Although it has been known for some time that MR imaging is more sensitive than CT in detecting axonal injury, both methods are widely used.
+5,+6 CT examination, still the standard for life-threatening acute hemorrhage, is robust and relatively inexpensive. In contrast, while MR is much better for detection of white matter lesions, the exams take longer, are more expensive, and require special nonmagnetic ventilators, cardiac monitors, and other medical equipment. Both conventional and developing MR techniques can add value to the clinical assessment of TBI. Gradient echo (GE) images are sensitive to magnetic susceptibility (T2*) and can demonstrate even very small areas of hemorrhage.

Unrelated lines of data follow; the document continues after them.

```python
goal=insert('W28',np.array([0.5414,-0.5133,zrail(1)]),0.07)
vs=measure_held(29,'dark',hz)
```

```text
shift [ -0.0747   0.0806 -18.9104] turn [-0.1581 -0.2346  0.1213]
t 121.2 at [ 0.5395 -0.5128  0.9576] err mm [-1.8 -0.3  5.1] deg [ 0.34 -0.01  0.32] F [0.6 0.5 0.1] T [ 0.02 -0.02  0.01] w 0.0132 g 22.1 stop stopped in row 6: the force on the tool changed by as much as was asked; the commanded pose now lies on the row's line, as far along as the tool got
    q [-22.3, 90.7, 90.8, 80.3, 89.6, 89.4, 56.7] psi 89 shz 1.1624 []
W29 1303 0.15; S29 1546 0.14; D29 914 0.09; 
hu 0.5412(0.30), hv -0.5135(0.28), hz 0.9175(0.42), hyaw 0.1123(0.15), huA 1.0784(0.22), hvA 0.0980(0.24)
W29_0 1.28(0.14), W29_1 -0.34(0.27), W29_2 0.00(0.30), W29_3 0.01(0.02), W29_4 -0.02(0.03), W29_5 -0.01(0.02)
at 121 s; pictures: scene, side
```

+23—+27 Such lesions are more easily visualized with this technique because the hemorrhagic blood creates a local magnetic field disturbance, causing a loss of signal. The number of small hemorrhagic lesions identified on T2* weighted GE images correlated with GCS score in several studies.
+23,+26,+27 In addition, lesion locations were appropriate to explain all focal neurological signs and symptoms in the acute phase (≤ 3 weeks) in one study.
+26 Nonhemorrhagic lesions are better visualized on T2 weighted spin echo sequences, especially those obtained using fluid attenuated inversion recovery (FLAIR), a technique that incorporates suppression of the bright signal from CSF. In a prospective study, 33 patients with normal CT scan but abnormal neurologic status underwent MR examination within 48 hours of injury.
+5 This group obtained T1 weighted echo planar, T2* weighted GE, T2 weighted FLAIR, and T2 weighted turbo spin echo images, and found that MR demonstrated more nonhemorrhagic lesions than CT. The authors noted that presence of nonhemorrhagic lesions was associated with a relatively good clinical outcome. However, outcome was measured only with the GOS, a relatively insensitive measure. It does not, for instance, include in-depth neuropsychological or neuropsychiatric evaluation. In another prospective study, a group of 21 patients with DAI underwent MR imaging within 24 hours of injury, then again on days 1, 3, 7, and 14.
+28 The signal intensity of the corpus callosum was measured on FLAIR images at each time point. The study found a positive correlation between the duration of unconsciousness and the maximum signal intensity of the corpus callosum, which occurred most commonly on day 7 (range 3—14). In addition, higher signal intensity was associated with an unfavorable outcome at 6 months, as determined by the GOS.